C’est un exercice périlleux que de proposer la paix, tout comme est périlleux le chemin qu’il est nécessaire d’emprunter pour la rendre accessible sans brader ses exigences.
Le chemin a déjà été tracé et il convient de faire mémoire :
– de tous ceux qui ont été torturés, assassinés, humiliés pour avoir ancré le rêve de la paix dans notre humanité,
– de toutes les victimes de la haine et de tous ceux qui l’ont combattue en donnant leur vie.
Issue de tous les horizons culturels, religieux, politiques la paix est multiforme, et la définition qu’on peut en faire ne saurait l’enfermer dans un espace ou un temps limités.
Quelques-unes de ses caractéristiques peuvent être cependant soulignées :
- Transcendant les catégories politiques et religieuses, la Paix est le fruit d’une quête universelle.
- Concrète, elle fait sortir ceux qu’elle conduit des rives de l’abstraction mortifère, et la gangue de l’utopie ne lui convient pas.

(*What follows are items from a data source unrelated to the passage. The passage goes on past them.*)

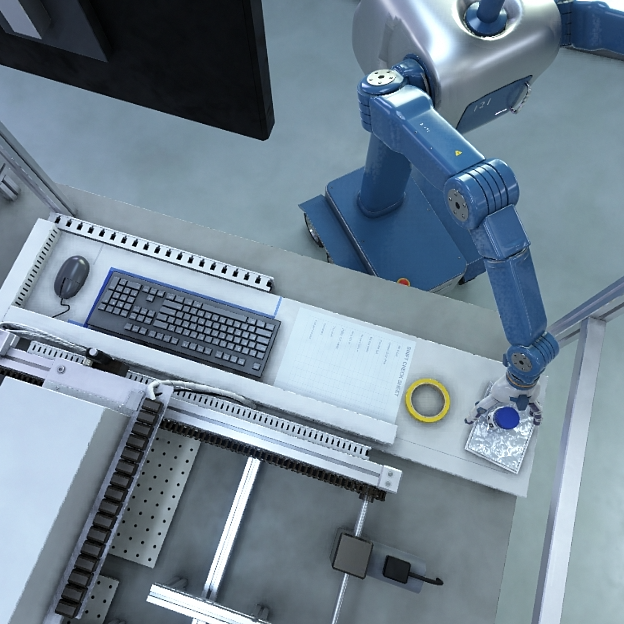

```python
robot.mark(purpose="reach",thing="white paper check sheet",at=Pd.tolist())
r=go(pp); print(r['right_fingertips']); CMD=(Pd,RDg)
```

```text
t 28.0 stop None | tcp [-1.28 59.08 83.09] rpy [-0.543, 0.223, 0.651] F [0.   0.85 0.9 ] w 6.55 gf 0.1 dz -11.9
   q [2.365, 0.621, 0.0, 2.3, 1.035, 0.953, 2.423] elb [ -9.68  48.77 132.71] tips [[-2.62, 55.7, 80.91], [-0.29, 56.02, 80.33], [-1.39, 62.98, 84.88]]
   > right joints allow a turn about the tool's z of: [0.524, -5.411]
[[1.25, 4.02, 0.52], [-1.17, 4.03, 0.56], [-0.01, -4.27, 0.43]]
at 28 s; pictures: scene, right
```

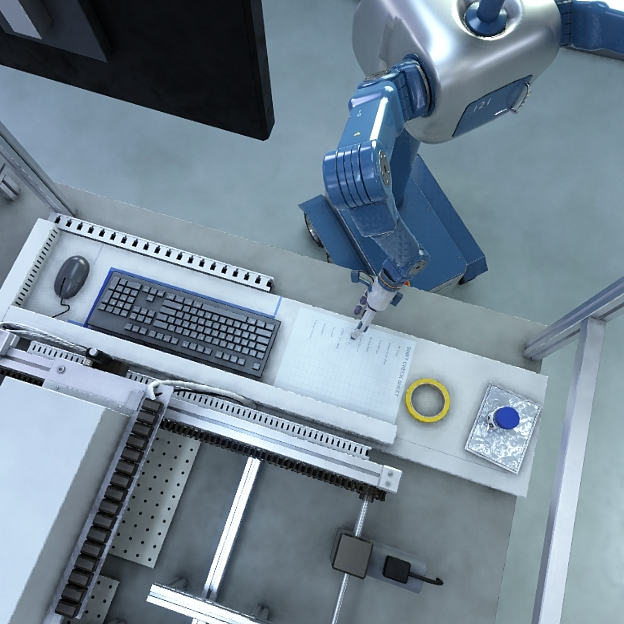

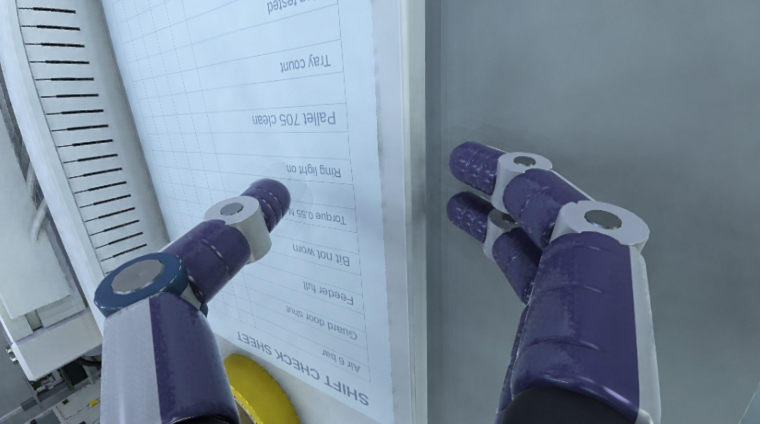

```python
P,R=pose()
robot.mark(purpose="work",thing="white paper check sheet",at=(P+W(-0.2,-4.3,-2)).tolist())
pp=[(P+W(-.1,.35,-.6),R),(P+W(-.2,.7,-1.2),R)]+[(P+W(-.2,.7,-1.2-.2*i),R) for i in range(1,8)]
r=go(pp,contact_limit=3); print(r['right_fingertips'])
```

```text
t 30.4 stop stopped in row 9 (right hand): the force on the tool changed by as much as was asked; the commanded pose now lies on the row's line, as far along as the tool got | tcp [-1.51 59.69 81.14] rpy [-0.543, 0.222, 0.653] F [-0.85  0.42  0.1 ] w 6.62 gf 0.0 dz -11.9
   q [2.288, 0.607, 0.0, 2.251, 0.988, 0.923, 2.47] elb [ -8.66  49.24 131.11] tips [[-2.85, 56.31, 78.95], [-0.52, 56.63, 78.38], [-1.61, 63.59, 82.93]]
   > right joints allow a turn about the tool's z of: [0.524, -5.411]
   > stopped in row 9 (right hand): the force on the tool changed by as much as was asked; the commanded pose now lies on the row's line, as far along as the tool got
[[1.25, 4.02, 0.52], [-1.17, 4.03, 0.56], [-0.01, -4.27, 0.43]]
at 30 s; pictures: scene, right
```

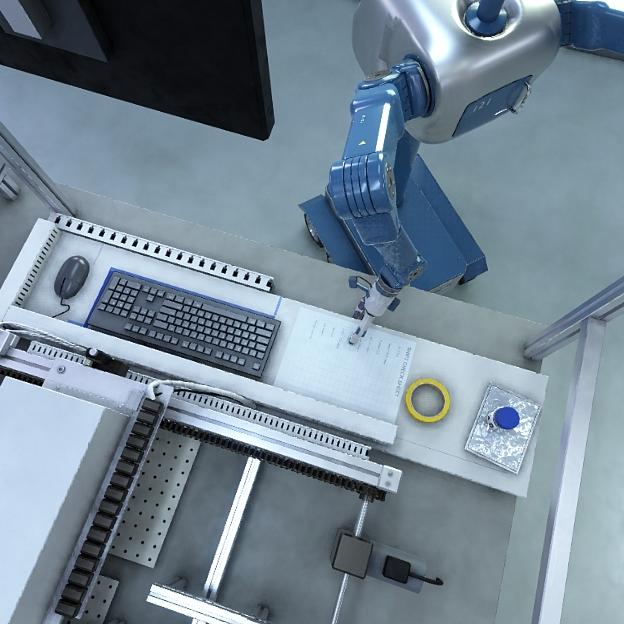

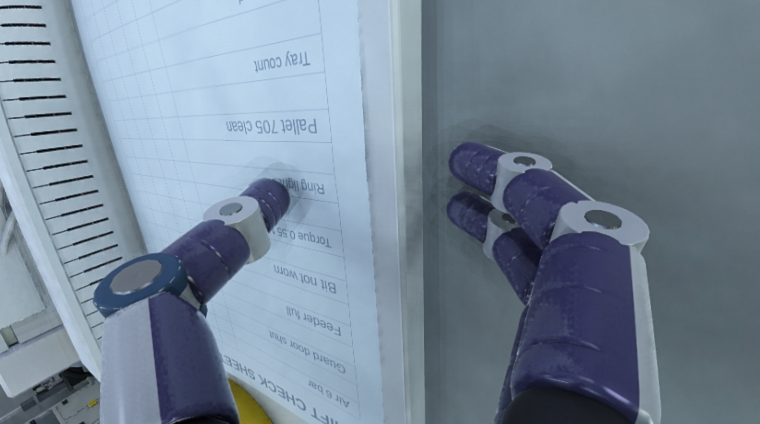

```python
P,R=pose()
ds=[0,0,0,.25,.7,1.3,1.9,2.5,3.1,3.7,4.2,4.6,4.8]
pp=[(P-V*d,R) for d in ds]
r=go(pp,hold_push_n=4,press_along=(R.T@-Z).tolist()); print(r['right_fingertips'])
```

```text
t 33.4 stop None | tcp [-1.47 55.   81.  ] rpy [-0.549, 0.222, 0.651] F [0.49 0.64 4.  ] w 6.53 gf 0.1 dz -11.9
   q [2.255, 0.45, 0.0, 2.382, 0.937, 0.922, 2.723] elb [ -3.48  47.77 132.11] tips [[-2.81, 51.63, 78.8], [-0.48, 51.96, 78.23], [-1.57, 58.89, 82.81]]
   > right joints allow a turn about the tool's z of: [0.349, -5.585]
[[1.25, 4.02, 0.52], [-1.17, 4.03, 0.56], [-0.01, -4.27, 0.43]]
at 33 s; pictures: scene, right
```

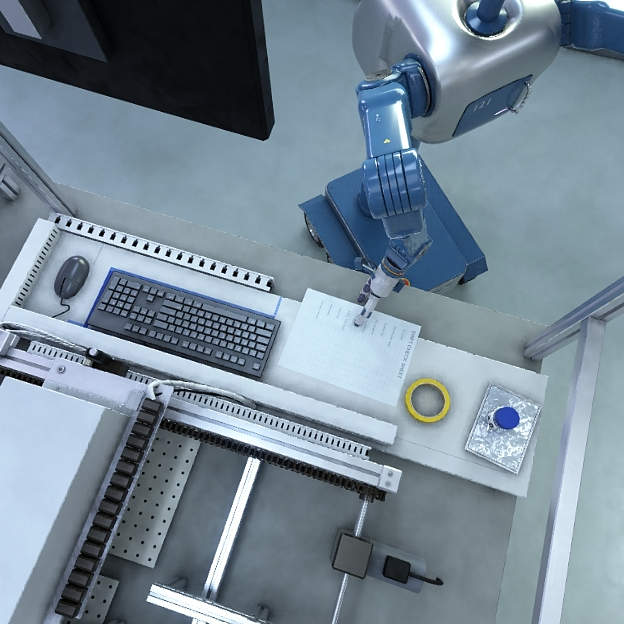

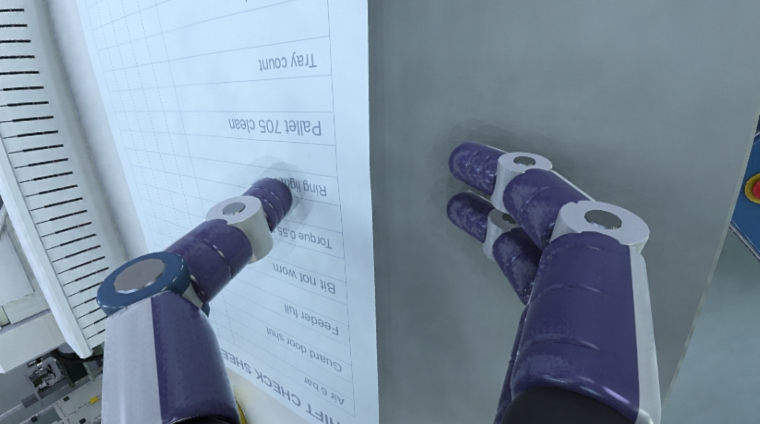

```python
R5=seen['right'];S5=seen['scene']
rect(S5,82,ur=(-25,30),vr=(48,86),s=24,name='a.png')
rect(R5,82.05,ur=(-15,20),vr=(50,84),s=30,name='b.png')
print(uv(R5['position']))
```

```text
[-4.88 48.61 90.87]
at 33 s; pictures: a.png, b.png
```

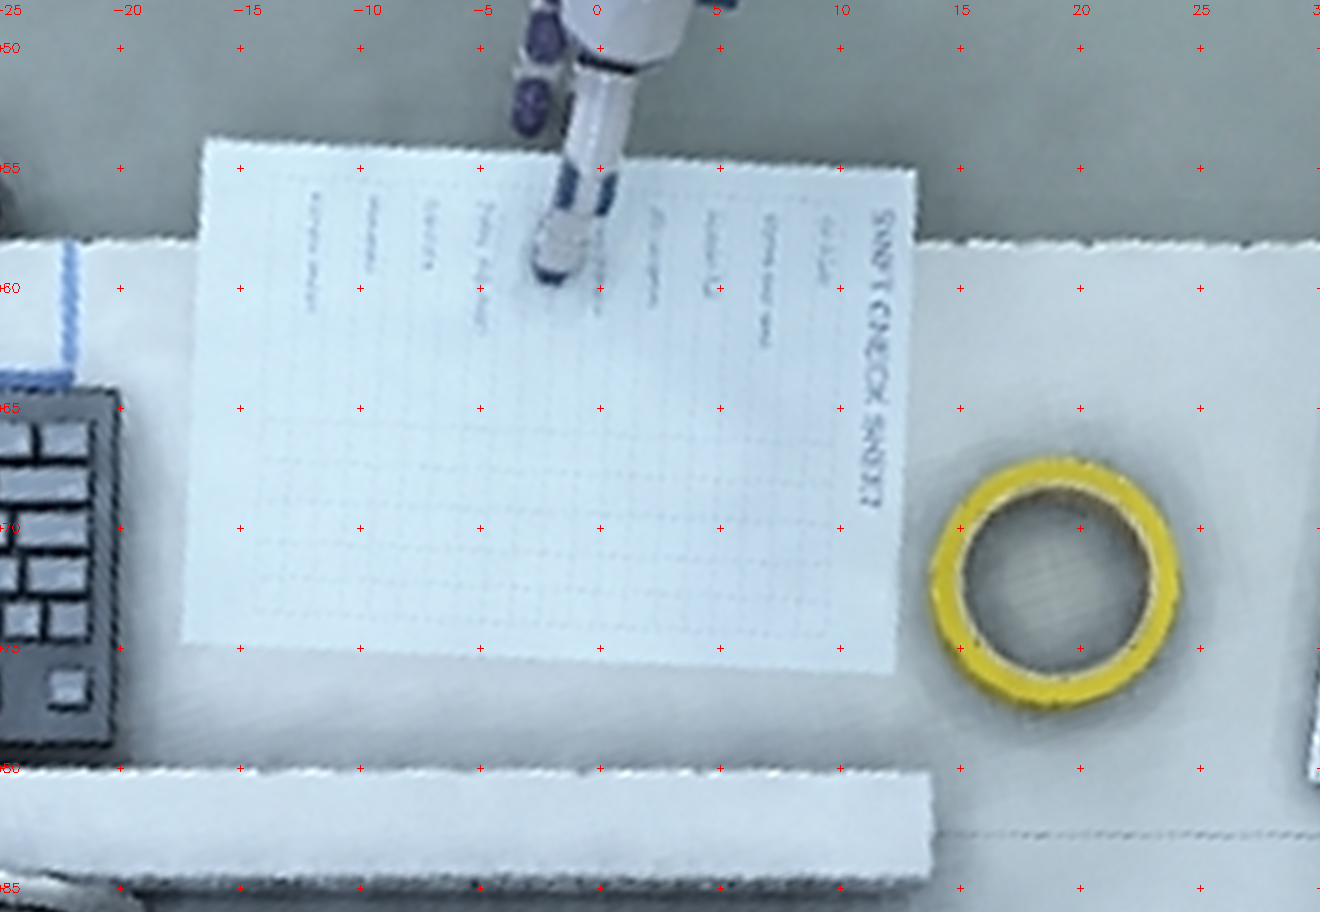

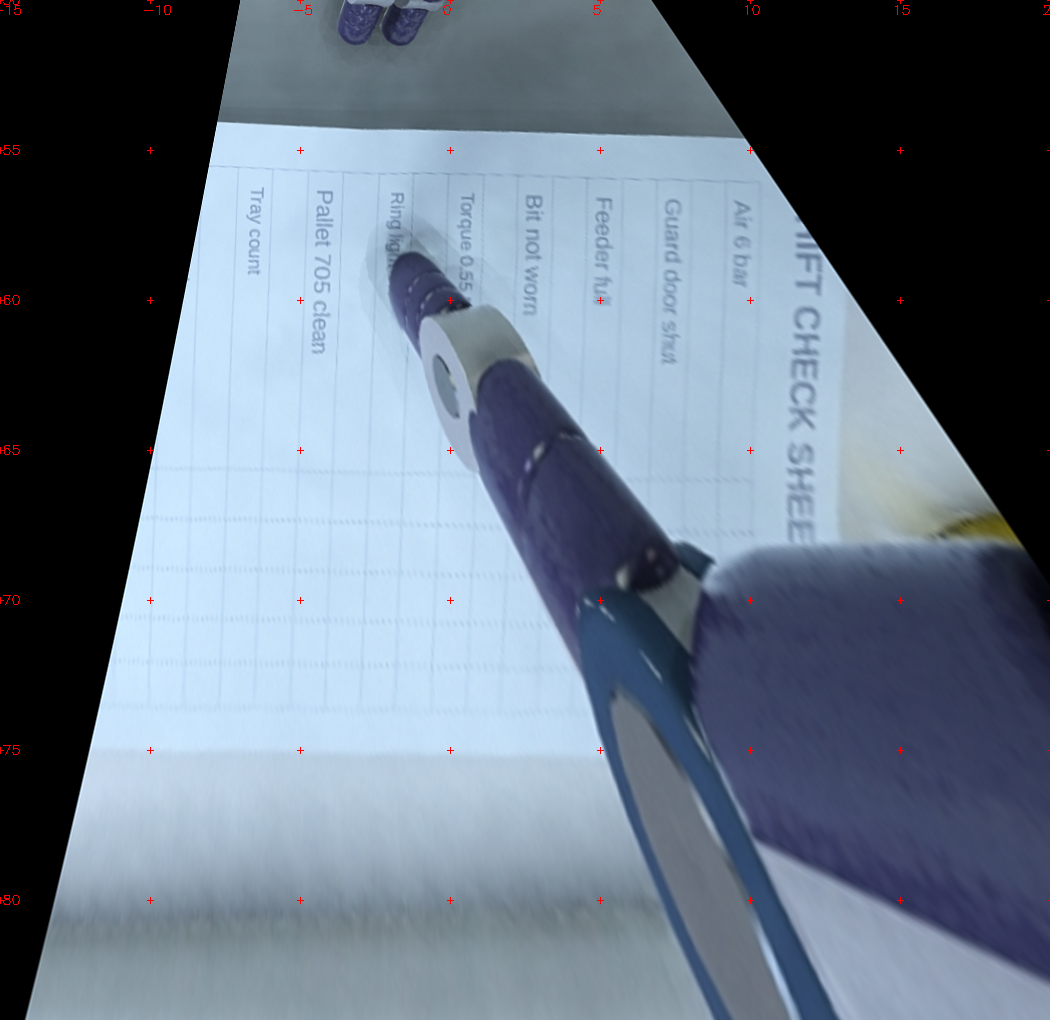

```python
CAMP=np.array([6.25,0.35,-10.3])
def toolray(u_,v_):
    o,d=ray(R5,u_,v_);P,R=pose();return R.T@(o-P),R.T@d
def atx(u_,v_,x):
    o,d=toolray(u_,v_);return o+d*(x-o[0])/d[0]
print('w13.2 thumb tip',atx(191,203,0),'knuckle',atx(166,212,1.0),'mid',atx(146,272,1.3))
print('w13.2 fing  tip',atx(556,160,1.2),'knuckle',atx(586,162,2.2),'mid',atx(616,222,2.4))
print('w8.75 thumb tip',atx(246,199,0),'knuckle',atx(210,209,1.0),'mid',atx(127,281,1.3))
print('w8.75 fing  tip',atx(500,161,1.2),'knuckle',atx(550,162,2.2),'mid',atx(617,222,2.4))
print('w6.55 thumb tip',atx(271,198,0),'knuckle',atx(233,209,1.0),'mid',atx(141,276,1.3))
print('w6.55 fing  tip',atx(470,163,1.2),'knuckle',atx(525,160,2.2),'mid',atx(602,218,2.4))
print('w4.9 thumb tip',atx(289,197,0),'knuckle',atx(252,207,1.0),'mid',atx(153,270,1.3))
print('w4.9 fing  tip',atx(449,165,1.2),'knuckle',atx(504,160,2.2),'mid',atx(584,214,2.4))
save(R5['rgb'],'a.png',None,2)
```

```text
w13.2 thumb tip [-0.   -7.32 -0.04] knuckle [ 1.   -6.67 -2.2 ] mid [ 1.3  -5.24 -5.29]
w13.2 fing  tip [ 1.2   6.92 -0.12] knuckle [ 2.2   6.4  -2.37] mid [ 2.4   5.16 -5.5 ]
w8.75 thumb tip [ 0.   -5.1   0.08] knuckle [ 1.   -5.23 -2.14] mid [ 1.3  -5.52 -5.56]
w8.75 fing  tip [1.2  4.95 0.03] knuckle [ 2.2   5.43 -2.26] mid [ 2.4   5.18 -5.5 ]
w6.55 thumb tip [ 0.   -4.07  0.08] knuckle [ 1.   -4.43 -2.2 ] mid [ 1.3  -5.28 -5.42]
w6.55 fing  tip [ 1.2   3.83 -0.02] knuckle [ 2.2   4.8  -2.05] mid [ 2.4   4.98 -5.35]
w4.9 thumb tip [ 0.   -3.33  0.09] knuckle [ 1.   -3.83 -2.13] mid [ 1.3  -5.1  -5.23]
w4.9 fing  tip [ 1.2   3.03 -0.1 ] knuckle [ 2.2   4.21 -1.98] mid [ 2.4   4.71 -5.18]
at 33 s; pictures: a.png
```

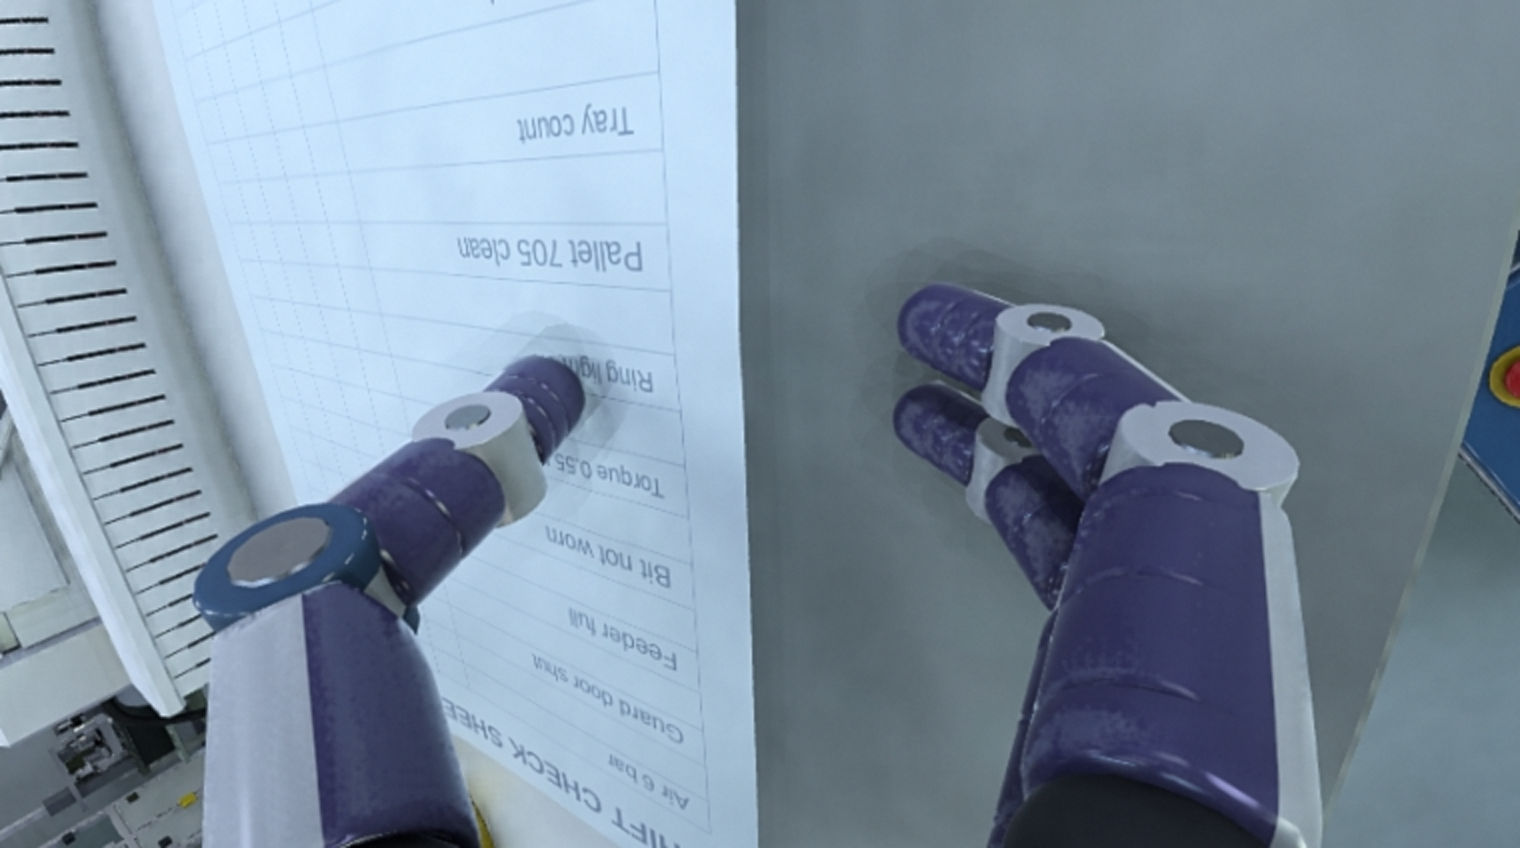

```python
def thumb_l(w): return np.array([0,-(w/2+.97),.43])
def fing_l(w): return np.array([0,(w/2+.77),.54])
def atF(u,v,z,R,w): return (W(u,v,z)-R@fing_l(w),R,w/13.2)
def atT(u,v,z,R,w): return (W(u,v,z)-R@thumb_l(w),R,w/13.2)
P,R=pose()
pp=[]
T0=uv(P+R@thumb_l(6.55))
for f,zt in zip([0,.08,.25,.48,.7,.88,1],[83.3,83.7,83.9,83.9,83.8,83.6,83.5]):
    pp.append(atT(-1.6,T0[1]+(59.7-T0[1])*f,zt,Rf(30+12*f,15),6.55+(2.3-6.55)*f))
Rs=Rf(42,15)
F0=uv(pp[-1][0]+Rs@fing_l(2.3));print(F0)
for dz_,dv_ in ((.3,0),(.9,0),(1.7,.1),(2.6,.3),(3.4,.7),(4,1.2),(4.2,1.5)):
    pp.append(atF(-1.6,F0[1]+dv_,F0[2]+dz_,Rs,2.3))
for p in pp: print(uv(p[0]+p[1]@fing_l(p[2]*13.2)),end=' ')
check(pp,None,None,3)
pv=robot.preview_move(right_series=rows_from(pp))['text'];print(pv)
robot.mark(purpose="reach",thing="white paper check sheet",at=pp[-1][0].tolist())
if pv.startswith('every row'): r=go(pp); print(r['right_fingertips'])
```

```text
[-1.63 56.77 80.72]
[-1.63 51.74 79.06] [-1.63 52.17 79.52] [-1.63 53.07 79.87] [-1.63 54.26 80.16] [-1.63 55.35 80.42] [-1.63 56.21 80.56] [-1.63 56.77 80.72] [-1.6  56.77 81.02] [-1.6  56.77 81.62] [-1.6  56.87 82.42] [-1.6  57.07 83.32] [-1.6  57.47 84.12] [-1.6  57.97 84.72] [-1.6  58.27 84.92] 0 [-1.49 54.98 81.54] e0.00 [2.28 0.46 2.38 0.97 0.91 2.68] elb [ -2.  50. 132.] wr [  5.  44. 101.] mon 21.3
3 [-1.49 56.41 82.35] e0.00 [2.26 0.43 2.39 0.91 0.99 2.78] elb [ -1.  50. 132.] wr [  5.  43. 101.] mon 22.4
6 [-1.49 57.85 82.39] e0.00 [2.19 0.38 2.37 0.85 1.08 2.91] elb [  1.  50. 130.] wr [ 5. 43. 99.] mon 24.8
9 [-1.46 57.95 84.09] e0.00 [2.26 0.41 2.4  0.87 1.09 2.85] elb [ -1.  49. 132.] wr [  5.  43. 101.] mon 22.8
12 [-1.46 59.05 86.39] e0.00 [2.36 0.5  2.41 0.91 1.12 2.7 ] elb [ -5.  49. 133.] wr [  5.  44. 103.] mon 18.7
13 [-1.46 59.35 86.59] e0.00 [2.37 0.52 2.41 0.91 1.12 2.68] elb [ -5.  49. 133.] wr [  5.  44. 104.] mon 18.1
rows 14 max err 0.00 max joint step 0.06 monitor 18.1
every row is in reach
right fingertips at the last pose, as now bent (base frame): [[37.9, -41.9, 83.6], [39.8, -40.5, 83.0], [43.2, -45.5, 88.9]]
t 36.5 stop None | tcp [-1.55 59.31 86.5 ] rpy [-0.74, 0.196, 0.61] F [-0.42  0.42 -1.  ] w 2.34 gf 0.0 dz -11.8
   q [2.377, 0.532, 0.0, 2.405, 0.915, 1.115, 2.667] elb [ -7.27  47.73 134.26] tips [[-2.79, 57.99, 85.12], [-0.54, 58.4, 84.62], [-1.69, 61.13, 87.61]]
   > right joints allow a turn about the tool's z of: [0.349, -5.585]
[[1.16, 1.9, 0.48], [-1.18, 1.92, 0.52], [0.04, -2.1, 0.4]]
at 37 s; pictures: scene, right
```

- Sans frontières, elle inspire et oriente vers plus d’humanité aussi bien les religions et les sagesses que les Droits de l’Homme.
- Compatissante, elle recherche, elle soigne, elle bâtit, elle embellit, elle protège, elle éduque, elle harmonise.
- Indivisible, elle se nourrit de la pensée et de l’action de ceux qui croient au ciel et de ceux qui n’y croient pas.
Ainsi décrite, l’exigence de paix oblige également à mettre en garde contre le pacifisme et l’angélisme, qui nuisent à son action. Ce n’est pas une mince affaire non plus que de relier constamment les appels de la raison et les sollicitations du cœur, mais les dissocier c’est s’exposer à figer la paix dans un rigorisme ou un sentimentalisme de mauvais aloi.
De la même façon, une logique de paix doit s’efforcer de suivre une voie médiane entre l’intégrisme et le laïcisme qui gangrènent notre société. Elle a le mérite d’arbitrer avec justesse ce qui sert le bien commun et ce qui lui nuit. Pourquoi douter – sans tomber dans l’idéalisme – que la politique et la religion puissent s’entendre sur des valeurs républicaines qu’elles partagent, pour contrer le terrorisme et le « neutraliser » de l’intérieur, pendant qu’à l’extérieur les combats s’engagent pour le faire reculer ?
L’action des religions pour la paix, l’action d’une politique d’apaisement, peuvent conjuguer leurs forces sans qu’il faille abroger la loi de 1905 !
C’est ainsi que des « maisons de la paix », sans appartenance confessionnelle et sans étiquette politique, peuvent être utiles, comme le sont les médiations dans un conflit.
Cette utilité-là vaut la peine d’être entendue si on ne veut pas rajouter de la violence à la violence déjà existante.